Moving north to England, Emerson met William WordsworthSamuel Taylor Coleridge, and Thomas Carlyle. Carlyle in particular was a strong influence on him; Emerson would later serve as an unofficial literary agent in the United States for Carlyle, and in March 1835, he tried to persuade Carlyle to come to America to lecture. The two maintained a correspondence until Carlyle's death in 1881.

Emerson returned to the United States on October 9, 1833, and lived with his mother in Newton, Massachusetts. In October 1834, he moved to Concord, Massachusetts, to live with his step-grandfather, Dr. Ezra Ripley,  Given the budding Lyceum movement, which provided lectures on all sorts of topics, Emerson saw a possible career as a lecturer. On November 5, 1833, he made the first of what would eventually be some 1,500 lectures, "The Uses of Natural History", in Boston. This was an expanded account of his experience in Paris. In this lecture, he set out some of his important beliefs and the ideas he would later develop in his first published essay, "Nature":

Nature is a language and every new fact one learns is a new word; but it is not a language taken to pieces and dead in the dictionary, but the language put together into a most significant and universal sense. I wish to learn this language, not that I may know a new grammar, but that I may read the great book that is written in that tongue.

On January 24, 1835, Emerson wrote a letter to Lydia Jackson proposing marriage. Her acceptance reached him by mail on the 28th. In July 1835, he bought a house on the Cambridge and Concord Turnpike in Concord, Massachusetts, which he named Bush; it is now open to the public as the Ralph Waldo Emerson House. He gave a lecture to commemorate the 200th anniversary of the town of Concord on September 12, 1835.Two days later, he married Jackson in her hometown of Plymouth, Massachusetts and moved to the new home in Concord together with Emerson's mother on September 15.

Emerson quickly changed his wife's name to Lidian, and would call her Queenie, and sometimes Asia, and she called him Mr. Emerson

Emerson was poor when he was at Harvard, but was later able to support his family for much of his life. He inherited a fair amount of money after his first wife's death, though he had to file a lawsuit against the Tucker family in 1836 to get it.  He received $11,600 in May 1834 (equivalent to $354,032 in 2023), and a further $11,674.49 in July 1837 (equivalent to $314,374 in 2023).  In 1834, he considered that he had an income of $1,200 a year from the initial payment of the estate, equivalent to what he had earned as a pastor.
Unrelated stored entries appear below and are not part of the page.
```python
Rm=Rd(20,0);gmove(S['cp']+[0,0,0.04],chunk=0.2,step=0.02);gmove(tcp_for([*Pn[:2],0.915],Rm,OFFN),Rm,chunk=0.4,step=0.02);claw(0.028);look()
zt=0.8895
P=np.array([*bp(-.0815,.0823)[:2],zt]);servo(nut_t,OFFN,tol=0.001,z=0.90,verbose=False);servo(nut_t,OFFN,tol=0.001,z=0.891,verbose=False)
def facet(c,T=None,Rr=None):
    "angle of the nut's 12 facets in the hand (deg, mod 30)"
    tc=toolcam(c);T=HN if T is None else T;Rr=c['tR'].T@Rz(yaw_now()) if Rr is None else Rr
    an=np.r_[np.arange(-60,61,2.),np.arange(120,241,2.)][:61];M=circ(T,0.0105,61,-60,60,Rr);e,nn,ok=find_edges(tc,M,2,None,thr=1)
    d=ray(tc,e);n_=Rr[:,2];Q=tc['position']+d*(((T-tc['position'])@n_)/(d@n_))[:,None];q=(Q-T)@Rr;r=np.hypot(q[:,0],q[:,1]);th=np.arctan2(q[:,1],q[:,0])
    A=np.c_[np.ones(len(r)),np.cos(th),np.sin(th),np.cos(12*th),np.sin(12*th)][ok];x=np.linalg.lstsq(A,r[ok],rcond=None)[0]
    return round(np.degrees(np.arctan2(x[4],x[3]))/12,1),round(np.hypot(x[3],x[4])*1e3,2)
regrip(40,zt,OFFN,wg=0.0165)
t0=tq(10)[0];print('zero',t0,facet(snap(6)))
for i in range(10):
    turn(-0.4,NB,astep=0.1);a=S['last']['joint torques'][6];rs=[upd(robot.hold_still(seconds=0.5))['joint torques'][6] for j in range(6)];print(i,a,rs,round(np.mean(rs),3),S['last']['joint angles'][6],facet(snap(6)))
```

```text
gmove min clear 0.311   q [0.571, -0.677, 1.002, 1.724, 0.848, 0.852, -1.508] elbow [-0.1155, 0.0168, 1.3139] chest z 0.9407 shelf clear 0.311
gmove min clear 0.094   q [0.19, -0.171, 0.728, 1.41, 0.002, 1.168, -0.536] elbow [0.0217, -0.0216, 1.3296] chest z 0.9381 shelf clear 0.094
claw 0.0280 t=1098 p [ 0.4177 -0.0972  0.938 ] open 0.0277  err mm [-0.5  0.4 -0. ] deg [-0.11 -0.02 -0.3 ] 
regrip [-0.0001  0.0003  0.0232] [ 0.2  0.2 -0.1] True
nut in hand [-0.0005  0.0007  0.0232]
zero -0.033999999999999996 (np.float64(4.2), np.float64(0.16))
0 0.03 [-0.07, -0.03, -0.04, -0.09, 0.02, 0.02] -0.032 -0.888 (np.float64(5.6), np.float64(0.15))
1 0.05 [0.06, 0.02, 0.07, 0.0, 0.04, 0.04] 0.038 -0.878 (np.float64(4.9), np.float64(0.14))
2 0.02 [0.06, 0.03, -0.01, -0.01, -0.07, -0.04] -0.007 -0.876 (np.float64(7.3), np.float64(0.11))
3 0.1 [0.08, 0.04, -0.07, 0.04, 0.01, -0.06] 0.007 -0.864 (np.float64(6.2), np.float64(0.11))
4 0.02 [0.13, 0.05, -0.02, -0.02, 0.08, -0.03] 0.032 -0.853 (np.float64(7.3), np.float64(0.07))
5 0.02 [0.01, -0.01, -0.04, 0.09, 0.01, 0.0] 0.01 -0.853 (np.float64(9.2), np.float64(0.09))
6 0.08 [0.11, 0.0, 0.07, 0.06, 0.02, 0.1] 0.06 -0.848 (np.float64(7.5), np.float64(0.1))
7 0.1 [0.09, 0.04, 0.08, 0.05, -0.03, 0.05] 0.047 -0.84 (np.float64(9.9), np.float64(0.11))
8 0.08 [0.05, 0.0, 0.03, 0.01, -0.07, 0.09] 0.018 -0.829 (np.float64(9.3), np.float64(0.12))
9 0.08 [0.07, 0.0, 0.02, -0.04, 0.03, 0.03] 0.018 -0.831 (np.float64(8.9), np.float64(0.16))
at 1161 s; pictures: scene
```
Literary career and Transcendentalism:

On September 8, 1836, the day before the publication of Nature, Emerson met with Frederic Henry HedgeGeorge Putnam, and George Ripley to plan periodic gatherings of other like-minded intellectuals. This was the beginning of the Transcendental Club, which served as a center for the movement. Its first official meeting was held on September 19, 1836. On September 1, 1837, women attended a meeting of the Transcendental Club for the first time. Emerson invited Margaret Fuller, Elizabeth Hoar, and Sarah Ripley for dinner at his home before the meeting to ensure that they would be present for the evening get-together.  Fuller would prove to be an important figure in Transcendentalism.

Emerson anonymously sent his first essay, "Nature", to James Munroe and Company to be published on September 9, 1836. A year later, on August 31, 1837, he delivered his now-famous Phi Beta Kappa address, "The American Scholar", then entitled "An Oration, Delivered before the Phi Beta Kappa Society at Cambridge"; it was renamed for a collection of essays (which included the first general publication of "Nature") in 1849.  In the speech, Emerson declared literary independence in the United States and urged Americans to create a writing style all their own, free from Europe.
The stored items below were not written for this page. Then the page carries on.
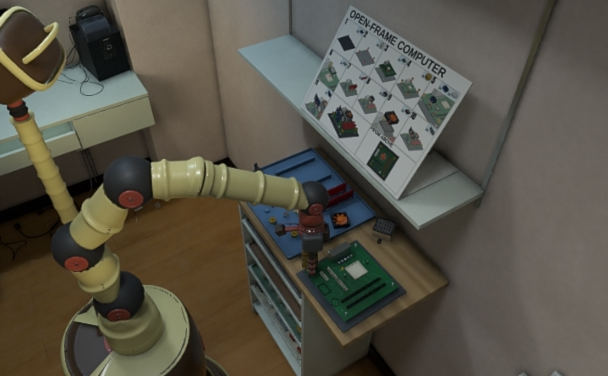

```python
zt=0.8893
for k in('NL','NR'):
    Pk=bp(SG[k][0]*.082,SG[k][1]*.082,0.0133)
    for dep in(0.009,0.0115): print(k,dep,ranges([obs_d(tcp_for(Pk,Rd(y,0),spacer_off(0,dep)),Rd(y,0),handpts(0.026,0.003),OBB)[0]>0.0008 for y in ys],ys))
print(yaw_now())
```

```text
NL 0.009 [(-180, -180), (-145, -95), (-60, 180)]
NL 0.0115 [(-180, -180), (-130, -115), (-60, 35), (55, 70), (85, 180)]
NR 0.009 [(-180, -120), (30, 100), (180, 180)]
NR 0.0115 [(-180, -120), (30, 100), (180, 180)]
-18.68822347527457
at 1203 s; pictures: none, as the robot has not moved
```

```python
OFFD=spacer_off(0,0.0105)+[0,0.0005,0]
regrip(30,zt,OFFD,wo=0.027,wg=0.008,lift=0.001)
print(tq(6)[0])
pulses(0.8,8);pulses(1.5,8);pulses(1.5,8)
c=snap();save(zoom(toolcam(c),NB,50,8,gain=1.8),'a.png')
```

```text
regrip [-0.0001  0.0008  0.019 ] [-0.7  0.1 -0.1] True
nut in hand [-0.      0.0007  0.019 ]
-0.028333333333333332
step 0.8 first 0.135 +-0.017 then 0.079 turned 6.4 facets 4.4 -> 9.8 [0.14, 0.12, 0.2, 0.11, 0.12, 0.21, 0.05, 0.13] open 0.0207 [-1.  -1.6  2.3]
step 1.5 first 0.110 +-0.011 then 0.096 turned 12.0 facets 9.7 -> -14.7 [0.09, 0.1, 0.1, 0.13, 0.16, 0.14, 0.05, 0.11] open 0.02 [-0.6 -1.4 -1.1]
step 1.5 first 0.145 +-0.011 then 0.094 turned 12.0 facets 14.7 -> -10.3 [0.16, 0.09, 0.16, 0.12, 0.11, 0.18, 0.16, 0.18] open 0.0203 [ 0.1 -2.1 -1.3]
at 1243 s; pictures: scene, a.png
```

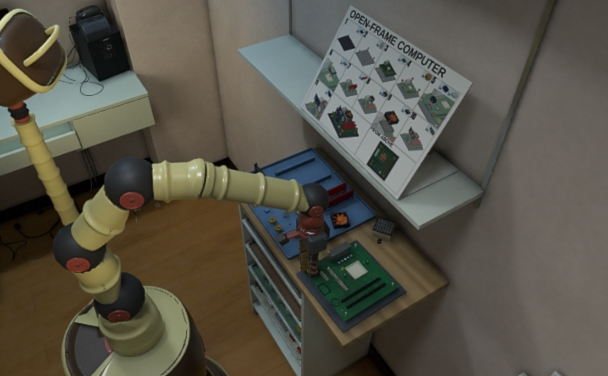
In 1837, Emerson befriended Henry David Thoreau. Though they had likely met as early as 1835, in the fall of 1837, Emerson asked Thoreau, "Do you keep a journal?" The question went on to be a lifelong inspiration for Thoreau. Emerson's own journal was published in 16 large volumes, in the definitive Harvard University Press edition issued between 1960 and 1982. Some scholars consider the journal to be Emerson's key literary work.

In March 1837, Emerson gave a series of lectures on the philosophy of history at the Masonic Temple in Boston. This was the first time he managed a lecture series on his own, and it was the beginning of his career as a lecturer. The profits from this series of lectures were much larger than when he was paid by an organization to talk, and he continued to manage his own lectures often throughout his lifetime. He eventually gave as many as 80 lectures a year, traveling across the northern United States as far as St. Louis, Des Moines, Minneapolis, and California.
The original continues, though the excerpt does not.